School of Mathematics and Statistics, The Open University, Milton Keynes, MK7 6AA, UK.
Departments of Statistics, Ecology and Evolution, Molecular Genetics and Cell Biology, University of Chicago, Chicago, 10587, IL, USA.
Sci Rep. 2024 Jan 17;14(1):1468. doi: 10.1038/s41598-024-52028-0.

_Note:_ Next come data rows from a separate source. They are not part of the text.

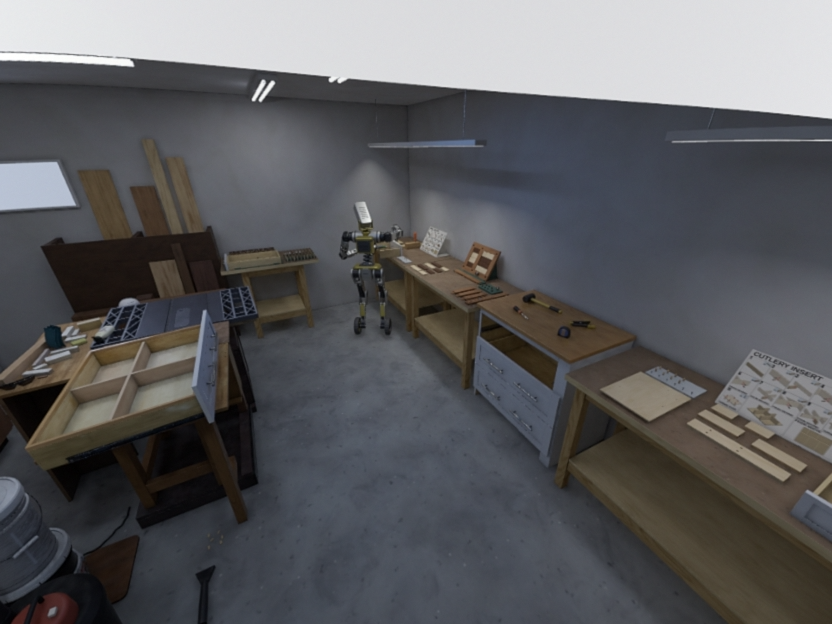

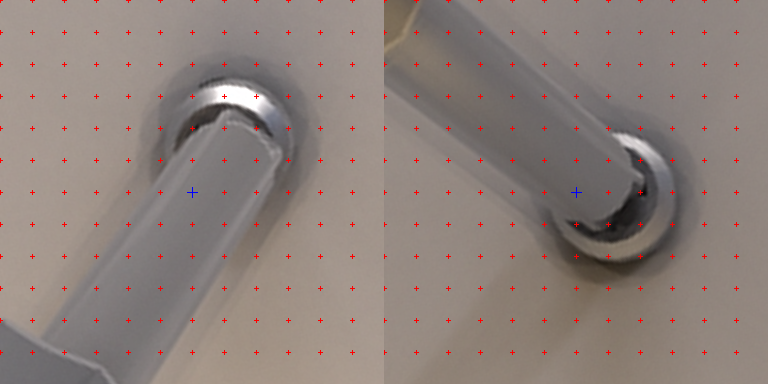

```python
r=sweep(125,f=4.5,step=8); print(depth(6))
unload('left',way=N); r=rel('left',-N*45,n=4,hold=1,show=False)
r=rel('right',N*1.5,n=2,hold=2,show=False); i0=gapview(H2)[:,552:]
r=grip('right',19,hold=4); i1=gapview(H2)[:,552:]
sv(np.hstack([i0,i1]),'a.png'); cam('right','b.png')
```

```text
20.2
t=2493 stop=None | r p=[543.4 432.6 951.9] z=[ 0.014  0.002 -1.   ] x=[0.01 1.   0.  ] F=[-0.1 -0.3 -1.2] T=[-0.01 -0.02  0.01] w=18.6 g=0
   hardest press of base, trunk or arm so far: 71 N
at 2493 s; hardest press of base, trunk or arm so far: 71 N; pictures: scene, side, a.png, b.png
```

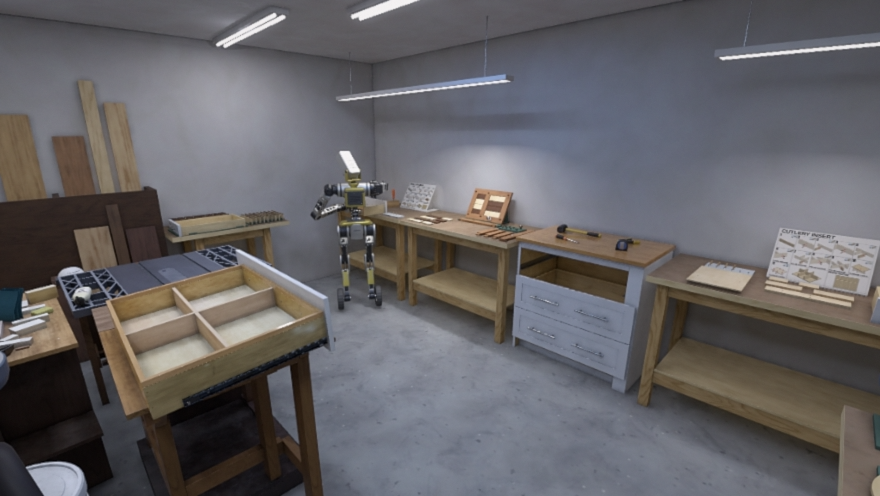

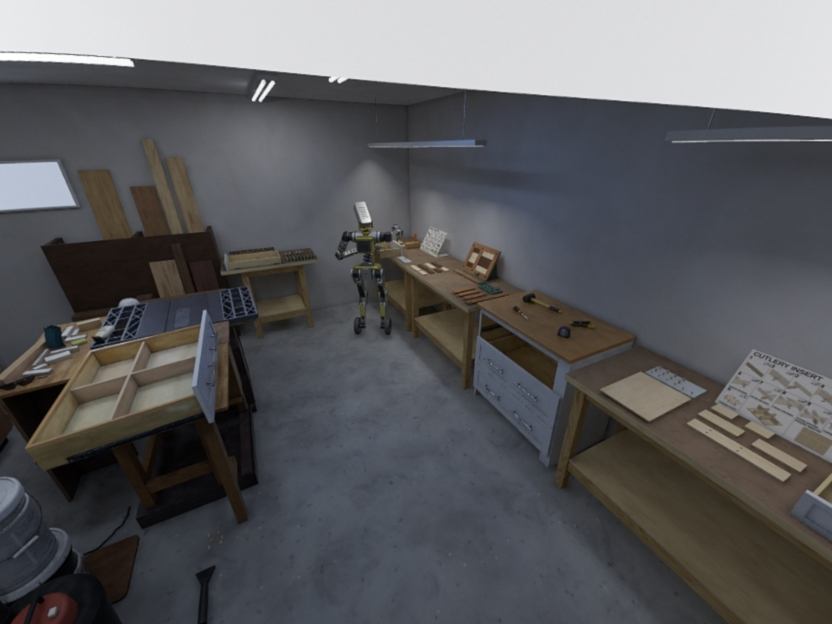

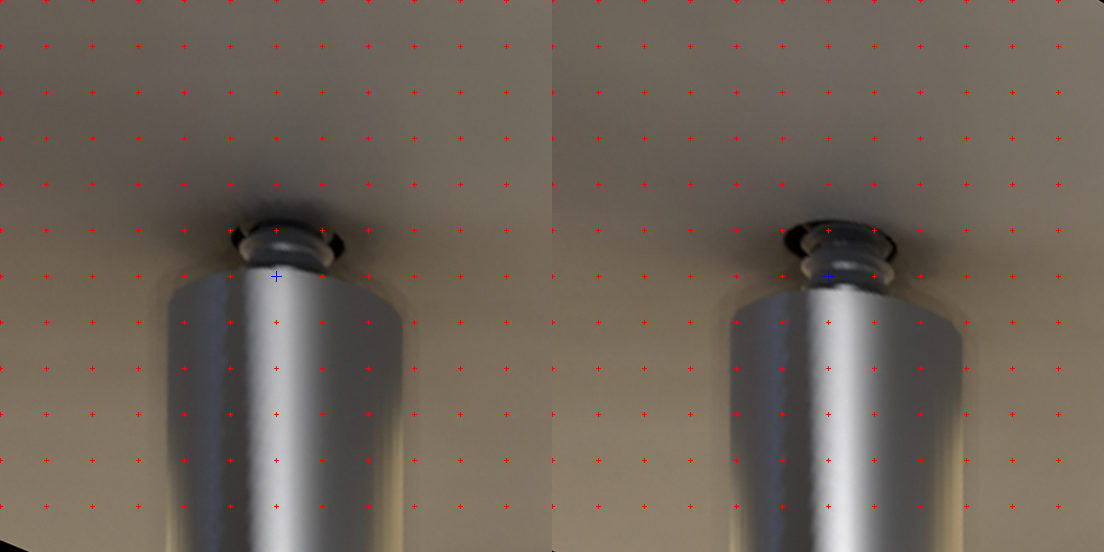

This manuscript presents an algorithmic approach to cooperation in biological systems, drawing on fundamental ideas from statistical mechanics and probability theory. Fisher's geometric model of adaptation suggests that the evolution of organisms well adapted to multiple constraints comes at a significant complexity cost. By utilizing combinatorial models of fitness, we demonstrate that the probability of adapting to all constraints decreases exponentially with the number of constraints, thereby generalizing Fisher's result. Our main focus is understanding how cooperation can overcome this adaptivity barrier. Through these combinatorial models, we demonstrate that when an organism needs to adapt to a multitude of environmental variables, division of labor emerges as the only viable evolutionary strategy.
这篇手稿提出了一种在生物系统中合作的算法方法,借鉴了统计力学和概率论的基本思想。Fisher 的适应几何模型表明,生物体适应多个约束的进化需要付出巨大的复杂性代价。通过利用适应性的组合模型,我们证明了适应所有约束的概率随约束数量呈指数下降,从而推广了 Fisher 的结果。我们的主要关注点是理解合作如何克服这种适应性障碍。通过这些组合模型,我们证明了当生物体需要适应大量环境变量时,劳动分工是唯一可行的进化策略。